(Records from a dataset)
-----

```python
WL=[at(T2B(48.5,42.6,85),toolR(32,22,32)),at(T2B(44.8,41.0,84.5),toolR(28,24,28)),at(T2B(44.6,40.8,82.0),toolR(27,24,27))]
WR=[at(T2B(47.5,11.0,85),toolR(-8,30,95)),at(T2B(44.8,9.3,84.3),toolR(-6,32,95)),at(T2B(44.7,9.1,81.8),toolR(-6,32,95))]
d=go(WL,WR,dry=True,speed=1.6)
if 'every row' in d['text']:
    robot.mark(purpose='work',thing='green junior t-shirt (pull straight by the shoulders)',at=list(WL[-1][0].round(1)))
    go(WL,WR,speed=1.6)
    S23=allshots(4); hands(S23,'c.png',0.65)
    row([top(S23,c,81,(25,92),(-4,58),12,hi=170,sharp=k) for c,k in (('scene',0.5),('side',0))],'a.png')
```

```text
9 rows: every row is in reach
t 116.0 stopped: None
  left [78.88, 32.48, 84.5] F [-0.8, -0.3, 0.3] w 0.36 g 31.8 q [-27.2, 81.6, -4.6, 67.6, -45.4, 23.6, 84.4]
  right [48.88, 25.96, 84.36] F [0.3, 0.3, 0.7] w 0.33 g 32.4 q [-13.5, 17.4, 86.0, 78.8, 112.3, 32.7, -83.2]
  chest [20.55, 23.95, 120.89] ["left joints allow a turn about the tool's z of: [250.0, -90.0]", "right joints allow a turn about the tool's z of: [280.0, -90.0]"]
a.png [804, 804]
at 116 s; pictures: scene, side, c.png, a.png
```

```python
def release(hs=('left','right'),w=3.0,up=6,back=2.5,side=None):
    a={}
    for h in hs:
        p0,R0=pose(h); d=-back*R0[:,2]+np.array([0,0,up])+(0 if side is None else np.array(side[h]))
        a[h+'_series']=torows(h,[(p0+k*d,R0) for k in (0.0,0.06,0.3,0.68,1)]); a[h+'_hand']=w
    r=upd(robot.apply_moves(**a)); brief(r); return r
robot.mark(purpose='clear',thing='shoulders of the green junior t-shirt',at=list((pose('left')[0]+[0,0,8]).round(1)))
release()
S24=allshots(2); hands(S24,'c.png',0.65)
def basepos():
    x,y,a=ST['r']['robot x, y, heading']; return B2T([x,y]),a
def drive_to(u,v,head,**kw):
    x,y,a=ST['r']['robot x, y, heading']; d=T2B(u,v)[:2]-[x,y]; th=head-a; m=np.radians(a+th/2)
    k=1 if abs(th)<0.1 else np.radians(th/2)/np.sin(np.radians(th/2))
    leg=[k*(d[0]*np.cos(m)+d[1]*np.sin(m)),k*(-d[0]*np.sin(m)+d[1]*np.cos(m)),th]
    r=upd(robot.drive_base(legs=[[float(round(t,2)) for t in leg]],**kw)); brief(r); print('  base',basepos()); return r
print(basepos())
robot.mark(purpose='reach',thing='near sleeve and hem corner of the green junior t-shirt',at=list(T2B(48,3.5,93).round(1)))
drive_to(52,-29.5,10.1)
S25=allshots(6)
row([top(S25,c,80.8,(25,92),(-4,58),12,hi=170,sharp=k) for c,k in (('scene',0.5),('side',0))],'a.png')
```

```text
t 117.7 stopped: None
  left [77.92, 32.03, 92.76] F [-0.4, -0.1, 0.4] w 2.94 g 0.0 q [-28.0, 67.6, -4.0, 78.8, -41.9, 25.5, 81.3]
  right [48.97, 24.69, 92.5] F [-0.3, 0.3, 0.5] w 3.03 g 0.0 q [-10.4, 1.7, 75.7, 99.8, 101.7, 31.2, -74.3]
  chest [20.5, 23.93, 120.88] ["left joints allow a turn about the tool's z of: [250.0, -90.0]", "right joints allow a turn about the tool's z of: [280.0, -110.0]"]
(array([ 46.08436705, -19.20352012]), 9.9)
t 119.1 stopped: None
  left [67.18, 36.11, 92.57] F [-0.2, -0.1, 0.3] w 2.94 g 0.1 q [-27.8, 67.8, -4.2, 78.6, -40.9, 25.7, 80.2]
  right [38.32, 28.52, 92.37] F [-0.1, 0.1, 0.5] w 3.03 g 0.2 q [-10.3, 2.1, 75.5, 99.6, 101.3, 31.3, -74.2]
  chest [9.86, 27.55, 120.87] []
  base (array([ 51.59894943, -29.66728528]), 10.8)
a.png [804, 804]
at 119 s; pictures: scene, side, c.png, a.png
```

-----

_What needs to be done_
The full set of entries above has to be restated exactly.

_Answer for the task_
```python
WL=[at(T2B(48.5,42.6,85),toolR(32,22,32)),at(T2B(44.8,41.0,84.5),toolR(28,24,28)),at(T2B(44.6,40.8,82.0),toolR(27,24,27))]
WR=[at(T2B(47.5,11.0,85),toolR(-8,30,95)),at(T2B(44.8,9.3,84.3),toolR(-6,32,95)),at(T2B(44.7,9.1,81.8),toolR(-6,32,95))]
d=go(WL,WR,dry=True,speed=1.6)
if 'every row' in d['text']:
    robot.mark(purpose='work',thing='green junior t-shirt (pull straight by the shoulders)',at=list(WL[-1][0].round(1)))
    go(WL,WR,speed=1.6)
    S23=allshots(4); hands(S23,'c.png',0.65)
    row([top(S23,c,81,(25,92),(-4,58),12,hi=170,sharp=k) for c,k in (('scene',0.5),('side',0))],'a.png')
```

```text
9 rows: every row is in reach
t 116.0 stopped: None
  left [78.88, 32.48, 84.5] F [-0.8, -0.3, 0.3] w 0.36 g 31.8 q [-27.2, 81.6, -4.6, 67.6, -45.4, 23.6, 84.4]
  right [48.88, 25.96, 84.36] F [0.3, 0.3, 0.7] w 0.33 g 32.4 q [-13.5, 17.4, 86.0, 78.8, 112.3, 32.7, -83.2]
  chest [20.55, 23.95, 120.89] ["left joints allow a turn about the tool's z of: [250.0, -90.0]", "right joints allow a turn about the tool's z of: [280.0, -90.0]"]
a.png [804, 804]
at 116 s; pictures: scene, side, c.png, a.png
```

```python
def release(hs=('left','right'),w=3.0,up=6,back=2.5,side=None):
    a={}
    for h in hs:
        p0,R0=pose(h); d=-back*R0[:,2]+np.array([0,0,up])+(0 if side is None else np.array(side[h]))
        a[h+'_series']=torows(h,[(p0+k*d,R0) for k in (0.0,0.06,0.3,0.68,1)]); a[h+'_hand']=w
    r=upd(robot.apply_moves(**a)); brief(r); return r
robot.mark(purpose='clear',thing='shoulders of the green junior t-shirt',at=list((pose('left')[0]+[0,0,8]).round(1)))
release()
S24=allshots(2); hands(S24,'c.png',0.65)
def basepos():
    x,y,a=ST['r']['robot x, y, heading']; return B2T([x,y]),a
def drive_to(u,v,head,**kw):
    x,y,a=ST['r']['robot x, y, heading']; d=T2B(u,v)[:2]-[x,y]; th=head-a; m=np.radians(a+th/2)
    k=1 if abs(th)<0.1 else np.radians(th/2)/np.sin(np.radians(th/2))
    leg=[k*(d[0]*np.cos(m)+d[1]*np.sin(m)),k*(-d[0]*np.sin(m)+d[1]*np.cos(m)),th]
    r=upd(robot.drive_base(legs=[[float(round(t,2)) for t in leg]],**kw)); brief(r); print('  base',basepos()); return r
print(basepos())
robot.mark(purpose='reach',thing='near sleeve and hem corner of the green junior t-shirt',at=list(T2B(48,3.5,93).round(1)))
drive_to(52,-29.5,10.1)
S25=allshots(6)
row([top(S25,c,80.8,(25,92),(-4,58),12,hi=170,sharp=k) for c,k in (('scene',0.5),('side',0))],'a.png')
```

```text
t 117.7 stopped: None
  left [77.92, 32.03, 92.76] F [-0.4, -0.1, 0.4] w 2.94 g 0.0 q [-28.0, 67.6, -4.0, 78.8, -41.9, 25.5, 81.3]
  right [48.97, 24.69, 92.5] F [-0.3, 0.3, 0.5] w 3.03 g 0.0 q [-10.4, 1.7, 75.7, 99.8, 101.7, 31.2, -74.3]
  chest [20.5, 23.93, 120.88] ["left joints allow a turn about the tool's z of: [250.0, -90.0]", "right joints allow a turn about the tool's z of: [280.0, -110.0]"]
(array([ 46.08436705, -19.20352012]), 9.9)
t 119.1 stopped: None
  left [67.18, 36.11, 92.57] F [-0.2, -0.1, 0.3] w 2.94 g 0.1 q [-27.8, 67.8, -4.2, 78.6, -40.9, 25.7, 80.2]
  right [38.32, 28.52, 92.37] F [-0.1, 0.1, 0.5] w 3.03 g 0.2 q [-10.3, 2.1, 75.5, 99.6, 101.3, 31.3, -74.2]
  chest [9.86, 27.55, 120.87] []
  base (array([ 51.59894943, -29.66728528]), 10.8)
a.png [804, 804]
at 119 s; pictures: scene, side, c.png, a.png
```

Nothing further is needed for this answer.